5月4日:妹と電話。父の遺体が斎場に移動されたことを言われる。
朝10時に自宅に来るように指示される。
朝食後、自宅に。母、兄、妹夫婦、姪がいる。
どういうワケかお茶とお菓子を食べ出す我等。
母が想ったより元気で安心する。みんな泣かず笑顔さえ浮かぶ。
父の思い出話に花を咲かす。
頑固者で無口で自由に生きたヒト。孫娘には優しかった一面もあった。
父は最期まで「父」らしく生きてたことに思わず笑った。
そのまま一家で斎場に。安置室で荼毘に付された父に対面する。
父は小さくなり目を閉じていた。無邪気に騒ぐ姪に皆笑う。
葬儀屋の担当の方が挨拶に来る。その行き届いた心配りにリラックス。
通夜が5月5日、葬儀は6日。初七日も葬儀とあわせて行う。
親族には父の死を知らせず家族だけで行う旨を決定。
ホテルに戻り会社各位に連絡。7日に会社休む旨を伝える。
その後は京都の街に出歩き晩御飯、夜は疲労で寝てしまう。
5月5日:今日は通夜の日。昼過ぎに斎場に行くことに。とてもイイ天気。
斎場にて「湯かんの儀」を行う。
従姉妹が偶然京都に旅行。父の死を知り駆けつける。その巡り合わせに驚く。
父の遺体を洗いキレイにしていただく。その後に棺に移す。
担当者が若い男女であることに驚く。
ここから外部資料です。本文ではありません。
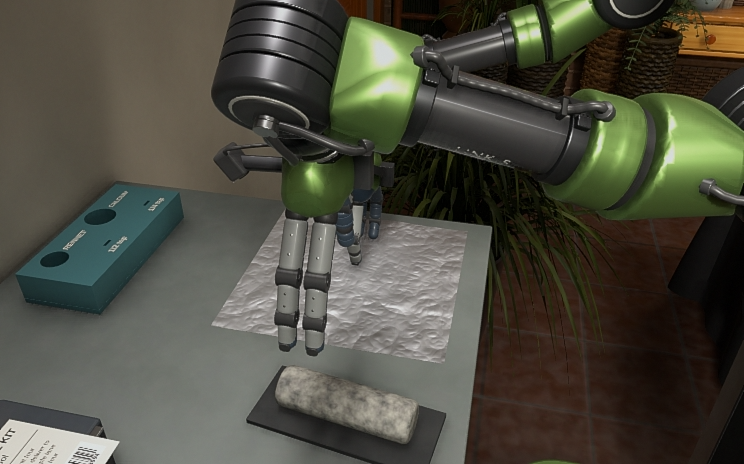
ここでも行き届いた配慮に感謝。
父の顔や頬を撫でる。
その後は斎場横のSATYで昼食。みんなで蕎麦を食べる。
「鴨なんばん」を美味しそうに食べるボクと母。
・・・でも人のなくなった後、肉とか食べて良かったのだろうか?
夜は通夜。お坊さんの読経、心のこもったお話に感動。
遺影は父の若い頃の写真。父の遺影にいろいろと語りかける。涙は出ない。
その後は食事会。
家族で父の想い出にひたる。みんな笑顔、涙はない。
家族はみんな斎場に宿泊、僕らはホテルに戻る。
ホテルで嫁と呑む。何か穏やかなキモチ。
5月6日:葬儀は昼過ぎから。ホテルを早めに出て時間潰しのネットカフェに(笑。
昨日の晴天が嘘のように激しい雨。
葬儀は静かに厳かに行われる。姪は寝てしまいみんな笑う。
棺に姪の書いた手紙や花をみんなで捧げる。
母の配慮で父は好きだった和服を着ている。
みんなで大好きだったワインを飲ませてあげる。父の顔は穏やか。
母が遺影を、兄が位牌を、妹が骨壷を持つ。僕は棺を持つ手伝いを。
タクシーで京都市内の山の上の火葬場に移動。
お坊さんも同行してくれる。(お坊さんが火葬場に同行するのは珍しいとのこと)
お坊さんは再度お経をあげてくれる。家族で父に最後の挨拶。
そして父の遺体は火葬される。担当者は若い女性。
父の遺骨を見る。足腰の骨がしっかりと残っている。
担当者の指示に従い骨壷に移していく。担当者の気遣いに感謝。
母も妹も泣いている。でも・・・・ボクは涙が出なかった。
斎場に戻り初七日。お坊さんがお経を挙げ、父の戒名の意味を教えてくれる。
その後は食事会。姪を囲みながらみんなで談笑。
家族で相談し6月に49日をすることに。
父の遺骨に声をかけ、家族に挨拶しホテルに戻る。
ホテルでも嫁と呑む。
5月7日:ホテルをチェックアウト。新幹線に乗って東京に。
新幹線の中でビールとランチ。まるで何事もなかったような風景。
帰宅して疲れのあまり寝る。
夕方から嫁とお出掛けし寿司と酒を調達。
いつもの日常、いつもの風景、いつもの晩御飯。
今のところ悲しみはない、落ち込んでもいない。
ただ・・・あの3日の見舞いの日、もっと父の側にいるべきだった。
さっさとホテルに戻った自分を・・・悔いている。最後だったのに。
きっとこれから色んな感情が出てくるだろう。
何かあるたびに父の不在を感じるんだろう。
そうして・・・父がいなくなった現実を徐々に受容れていくんだろう。
先ずは明日から・・・目の前にいる「うすのろども」をやっつけなくっちゃ。